Hang those things right on our clothesline of sins, out in the open. Look at them so they can be washed and put away. Guilt and shame are useless because they permit us to deny the sin, or even worse, keep on doing it because it's "the way we are." Guilt and shame are only useful when they lead to repentance and naming, at least to ourselves openly, and so to stop doing the bad thing. Drinking a bottle of rum a day qualifies us as alcoholics. Naming that gluttony doesn't help until we say, "Gluttony is a sin; being an alcoholic is a disease of that sin, and I need help to stop the drinking. Instead of waiting for liver disease, deal with the disease of alcoholism which leads us to gluttony, and I need help for both."

After telling stories about the need for repentance, Jesus tells the story of the fig tree that yields no fruit. The fig tree had long been the symbol for Israel, and the many seeds in a fig, show abundance and fruitfulness. Here, probably God is the gardener, and so Jesus is the man who pleads for one more year for the tree to bear figs. The gardener grants the extension. Remember: "God's glory is always to have mercy."

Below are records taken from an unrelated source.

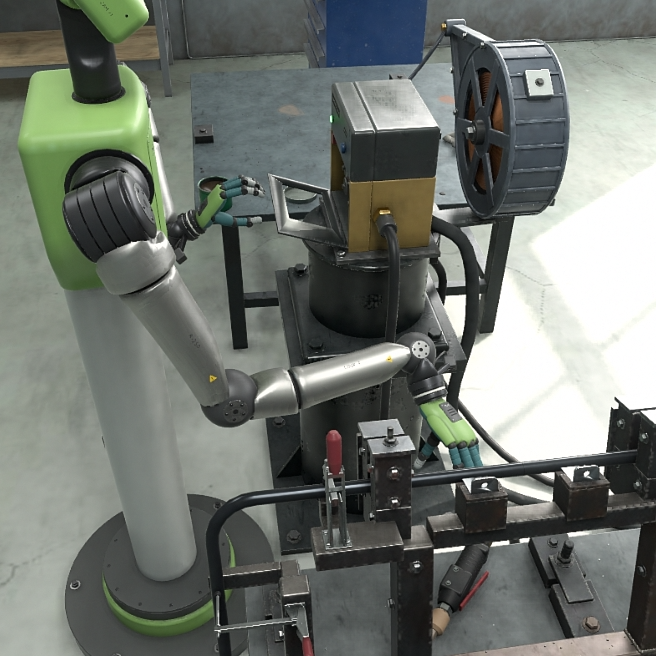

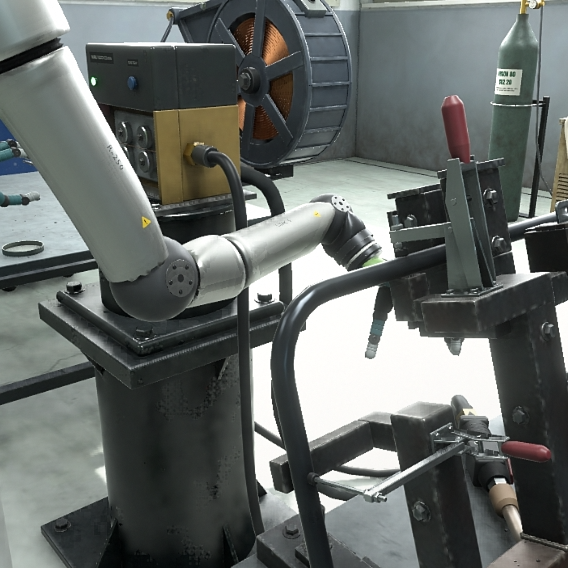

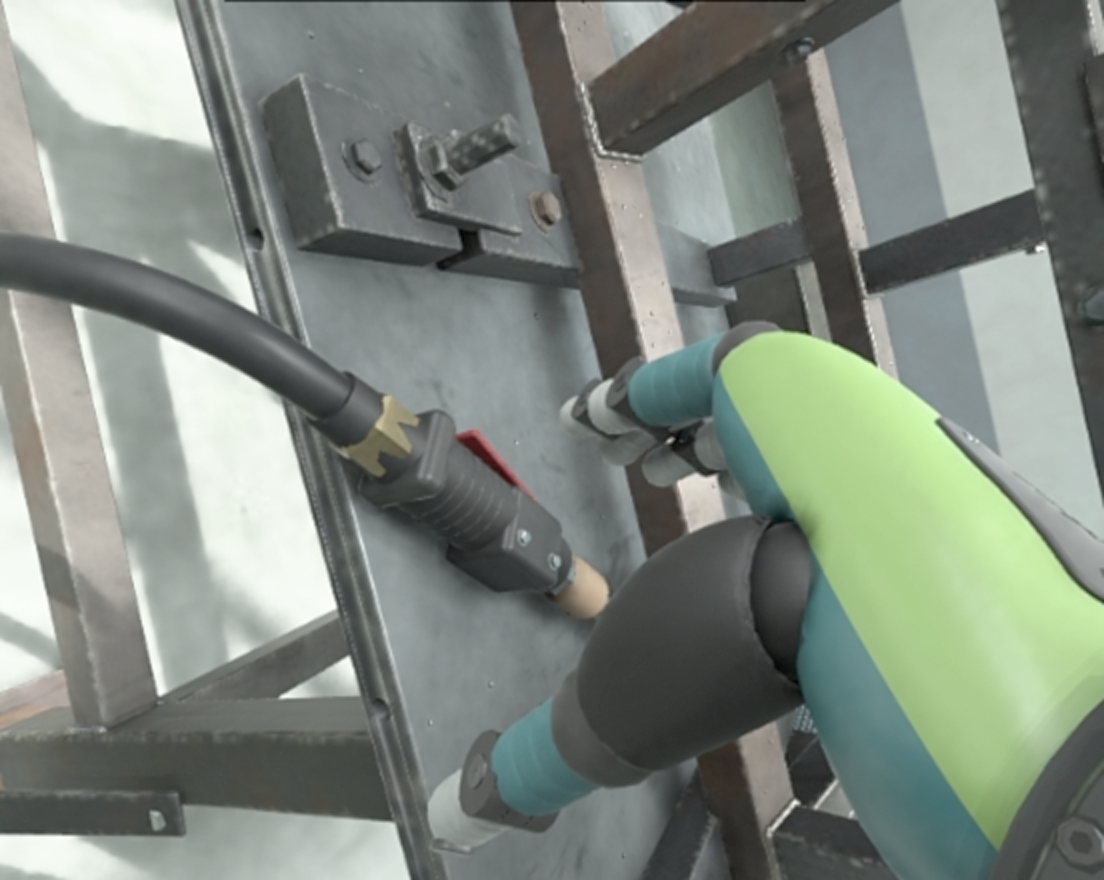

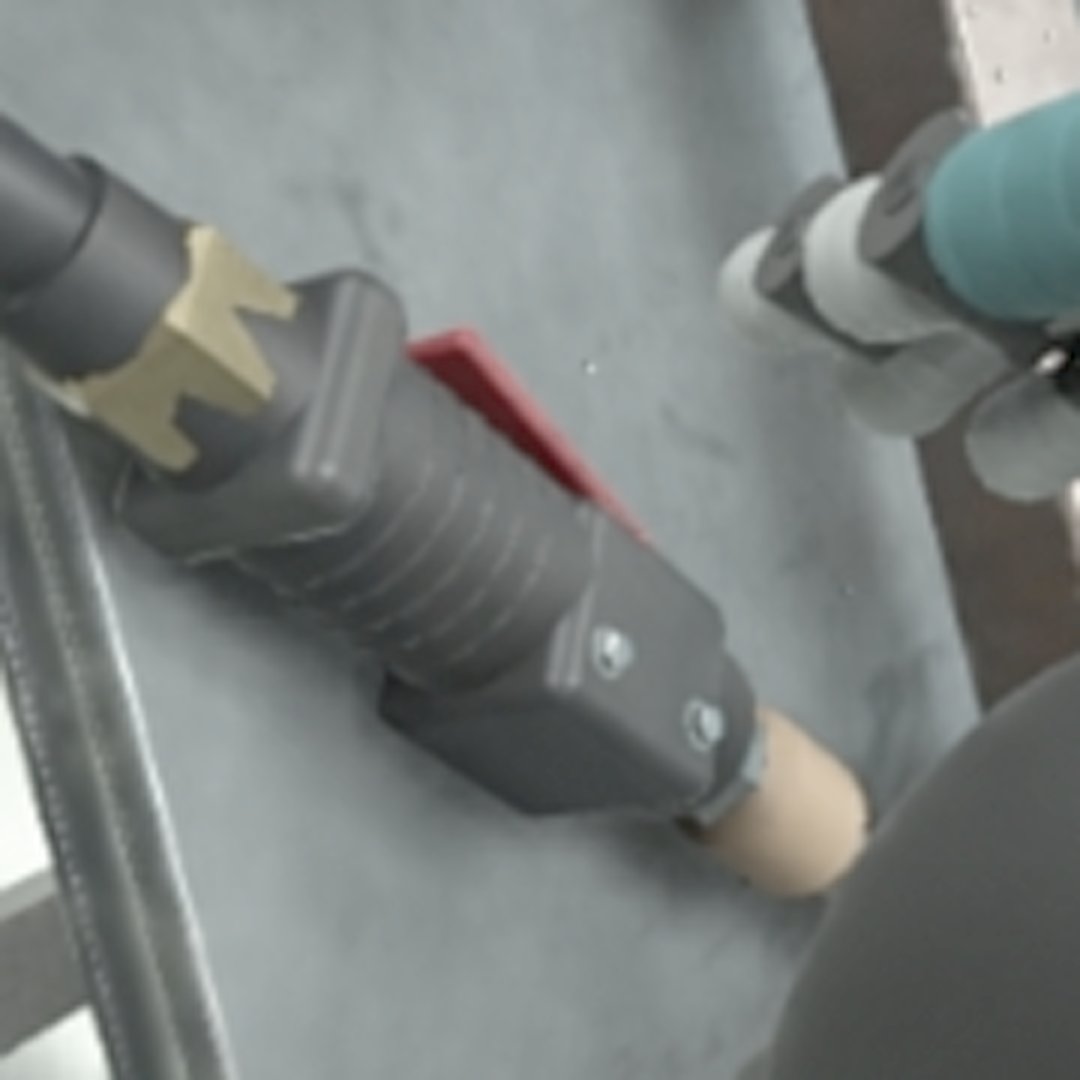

Even today's first two stories, therefore, of perhaps "dying suddenly and unprepared" take on new, hopeful outcomes. Paul tells us "God is faithful and God will not let us be tested beyond our strength, but with testing God will also provide the way out so that we can endure it." Endure here must mean not suffering for a long time, but outlasting the suffering for time for repentance to take hold. The man in the garden was there for the Galileans somehow, in their hearts and minds, maybe too with those at the tower of Siloam, maybe for those in Haiti, and Chile and in the boy's heart as he hit the water. Jesus is the one who promises to be there in those moments. Some of them are learning moments not attached to death, some are near death experiences. Jesus promises always and always to be there, in the "brain's corridors," even overpowering and overlooking that "spectre more near." Our life's work is to keep at naming those things that make us feel unprepared for dying suddenly. "Whoa, there's one- I'm sorry and I'll try hard not to do it again, though for true life, most of us repeat our sins, and our sins are pretty familiar. Name them and fling them onto that clothesline, and aim our arrow onto its target again, and hope not to miss the mark this time. That repetition of aiming again and again is what's meant by repentance. Aim again; maybe it'll bear fruit this time. Aim again; Jesus will be there to guide us closer to the mark of holiness. Jesus always asks for a little more time for each of us. He promises to be there always to take away those finals sins, time for God's mercy, until he brings us to join him in Paradise. That's Good News.

© Katharine C. Black, 7 March 2010, delivered at St. Mary's, Virgin Gorda.